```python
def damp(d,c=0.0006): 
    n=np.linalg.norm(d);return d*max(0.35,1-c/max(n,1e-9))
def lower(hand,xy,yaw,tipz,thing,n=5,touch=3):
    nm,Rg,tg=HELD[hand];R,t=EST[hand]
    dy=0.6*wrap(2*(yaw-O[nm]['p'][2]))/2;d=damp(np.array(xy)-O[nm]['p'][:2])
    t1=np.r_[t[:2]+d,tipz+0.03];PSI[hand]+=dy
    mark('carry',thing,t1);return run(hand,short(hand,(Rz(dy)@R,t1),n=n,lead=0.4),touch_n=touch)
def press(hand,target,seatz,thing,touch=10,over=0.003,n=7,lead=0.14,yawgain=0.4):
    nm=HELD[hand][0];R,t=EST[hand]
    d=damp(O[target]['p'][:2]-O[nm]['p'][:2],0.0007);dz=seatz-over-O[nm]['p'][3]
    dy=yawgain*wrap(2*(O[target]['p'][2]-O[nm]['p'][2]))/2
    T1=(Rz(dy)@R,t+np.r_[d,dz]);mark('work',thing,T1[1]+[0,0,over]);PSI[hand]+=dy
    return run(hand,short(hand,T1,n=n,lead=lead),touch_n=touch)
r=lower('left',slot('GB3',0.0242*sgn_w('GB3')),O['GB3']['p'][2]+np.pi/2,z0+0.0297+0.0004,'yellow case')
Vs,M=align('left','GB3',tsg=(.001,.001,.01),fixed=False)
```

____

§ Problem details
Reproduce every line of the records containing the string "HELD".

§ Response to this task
    nm,Rg,tg=HELD[hand];R,t=EST[hand]
    nm=HELD[hand][0];R,t=EST[hand]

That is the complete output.